How to use StackWalker?

Hi,

I have a release only crash that i want to use StackWalker to catch. If i could get the last 10 functions called in my app i would have a much better time understand why it crashes.

Is it designed for this purpose? If not is there another backtrace tool in cinder or any resources on how to write one myself. (my first thought was to open a file on startup of my app and write a functions name to it when that functions is called, maybe wrap it in some macro)

I don’t know about StackWalker but if you’re using Visual Studio, you can set in Release mode the Linker->Debugging->“Generate Debug Info” flag , disable Optimization and then debug your app in Release mode and you should be able to get a stack trace on crashing.

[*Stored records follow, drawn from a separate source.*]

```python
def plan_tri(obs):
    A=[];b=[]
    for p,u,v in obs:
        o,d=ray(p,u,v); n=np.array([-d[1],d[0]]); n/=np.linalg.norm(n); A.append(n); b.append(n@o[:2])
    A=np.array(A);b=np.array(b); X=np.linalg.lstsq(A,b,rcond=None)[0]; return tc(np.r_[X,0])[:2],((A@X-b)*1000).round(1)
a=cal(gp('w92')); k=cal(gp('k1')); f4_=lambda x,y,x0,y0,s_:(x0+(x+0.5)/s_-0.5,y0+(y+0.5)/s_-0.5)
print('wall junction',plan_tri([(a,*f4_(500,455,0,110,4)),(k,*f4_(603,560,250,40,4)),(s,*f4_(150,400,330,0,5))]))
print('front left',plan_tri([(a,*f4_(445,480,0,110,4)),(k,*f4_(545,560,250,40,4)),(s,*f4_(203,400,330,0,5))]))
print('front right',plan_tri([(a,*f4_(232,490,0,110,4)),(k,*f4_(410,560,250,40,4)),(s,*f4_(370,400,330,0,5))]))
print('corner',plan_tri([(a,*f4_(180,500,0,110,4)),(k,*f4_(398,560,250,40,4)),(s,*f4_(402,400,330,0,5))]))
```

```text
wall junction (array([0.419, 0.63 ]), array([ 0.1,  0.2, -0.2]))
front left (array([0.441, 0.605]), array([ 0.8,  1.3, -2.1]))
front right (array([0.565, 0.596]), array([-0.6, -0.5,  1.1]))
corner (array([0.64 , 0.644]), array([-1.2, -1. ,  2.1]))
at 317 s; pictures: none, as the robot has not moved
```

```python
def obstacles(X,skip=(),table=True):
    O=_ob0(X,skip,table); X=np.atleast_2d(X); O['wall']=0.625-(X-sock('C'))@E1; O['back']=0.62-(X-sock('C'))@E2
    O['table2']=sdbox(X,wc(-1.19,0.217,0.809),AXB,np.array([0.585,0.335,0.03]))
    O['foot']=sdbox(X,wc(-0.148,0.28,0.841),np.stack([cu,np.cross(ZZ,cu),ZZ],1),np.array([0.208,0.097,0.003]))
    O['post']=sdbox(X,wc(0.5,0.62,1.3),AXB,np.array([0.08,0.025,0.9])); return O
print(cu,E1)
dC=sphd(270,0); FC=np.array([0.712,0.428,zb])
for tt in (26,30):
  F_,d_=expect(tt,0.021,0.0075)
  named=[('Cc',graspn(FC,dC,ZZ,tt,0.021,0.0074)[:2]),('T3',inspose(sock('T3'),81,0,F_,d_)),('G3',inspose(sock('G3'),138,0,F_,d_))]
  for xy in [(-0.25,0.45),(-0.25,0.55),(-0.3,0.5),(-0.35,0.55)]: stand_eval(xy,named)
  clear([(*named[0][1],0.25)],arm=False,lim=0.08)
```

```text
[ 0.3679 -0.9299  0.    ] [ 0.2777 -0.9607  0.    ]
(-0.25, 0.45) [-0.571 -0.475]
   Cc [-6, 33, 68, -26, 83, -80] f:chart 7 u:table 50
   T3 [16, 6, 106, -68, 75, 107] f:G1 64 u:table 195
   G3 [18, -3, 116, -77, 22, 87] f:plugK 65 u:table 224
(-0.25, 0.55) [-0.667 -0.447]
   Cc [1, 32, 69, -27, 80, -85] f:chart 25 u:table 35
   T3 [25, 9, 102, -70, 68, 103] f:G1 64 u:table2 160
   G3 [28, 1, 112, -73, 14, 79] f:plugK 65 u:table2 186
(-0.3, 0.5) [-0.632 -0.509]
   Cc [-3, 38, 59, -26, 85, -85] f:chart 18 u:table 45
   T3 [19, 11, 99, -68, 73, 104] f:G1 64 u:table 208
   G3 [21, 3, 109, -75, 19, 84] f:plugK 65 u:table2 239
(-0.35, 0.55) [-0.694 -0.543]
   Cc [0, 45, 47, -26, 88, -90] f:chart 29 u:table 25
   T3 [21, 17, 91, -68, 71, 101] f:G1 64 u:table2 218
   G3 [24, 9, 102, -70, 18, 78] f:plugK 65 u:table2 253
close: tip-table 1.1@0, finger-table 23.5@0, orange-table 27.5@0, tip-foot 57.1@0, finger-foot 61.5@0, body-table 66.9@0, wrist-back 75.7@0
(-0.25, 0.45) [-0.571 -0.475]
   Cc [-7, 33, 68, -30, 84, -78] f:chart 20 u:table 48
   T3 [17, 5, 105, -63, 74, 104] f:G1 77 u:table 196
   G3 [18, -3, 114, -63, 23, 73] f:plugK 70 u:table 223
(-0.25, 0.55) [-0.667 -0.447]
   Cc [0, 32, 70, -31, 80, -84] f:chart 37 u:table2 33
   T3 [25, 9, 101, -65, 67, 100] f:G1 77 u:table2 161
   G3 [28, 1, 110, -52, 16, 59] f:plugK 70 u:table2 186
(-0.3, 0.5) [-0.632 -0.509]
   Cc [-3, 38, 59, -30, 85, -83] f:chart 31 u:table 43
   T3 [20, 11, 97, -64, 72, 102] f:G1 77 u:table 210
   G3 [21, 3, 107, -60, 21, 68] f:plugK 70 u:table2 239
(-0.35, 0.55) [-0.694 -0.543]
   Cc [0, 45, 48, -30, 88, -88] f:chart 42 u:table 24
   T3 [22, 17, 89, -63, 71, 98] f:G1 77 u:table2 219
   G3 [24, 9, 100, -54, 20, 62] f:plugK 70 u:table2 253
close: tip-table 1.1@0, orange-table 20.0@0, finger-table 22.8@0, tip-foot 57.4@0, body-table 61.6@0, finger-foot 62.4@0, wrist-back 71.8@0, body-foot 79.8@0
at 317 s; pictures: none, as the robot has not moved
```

You could also try g3log, which will output a human readable stack trace when your app crashes

You don’t have to disable optimization, just generate debug info. Note that, with optimization enabled, you may experience weird jumps when stepping through your code. This is normal, because the optimizations may cause code to be inlined or ignored. Just keep stepping through until you find the bug.

Its a crash that happens sporadically on one of my app users machines.
So i am trying to figure out what causes the crash.
I have a crash dump and have used windbg to debug it, it is seems to be something to do with opengl nvoglv32.DLL and DrvPresentBuffers().
I have narrowed it down to my threading code but wanted to get the last few functions called in my app code to help give some context.
I will send my user a release with debug info as you suggest Paul(and remember to hold on to the exact .pdb that it generated!! ).
The g3log tool looks interesting too Steve, it would give me the last few functions as i need.

A note on StackWalker, it is actually an MSW-only implementation of retrieving runtime stacktraces. If that’s what you like, you should instead use the cross-platfrom method ci::stackTrace(). I find this useful when I want to log, for instance, where a caught exception is coming from, but the app doesn’t actually crash (ex. assets failing to load in production).

cheers,
Rich

Thanks for explaining the intended use-case. Will check out ci::stackTrace.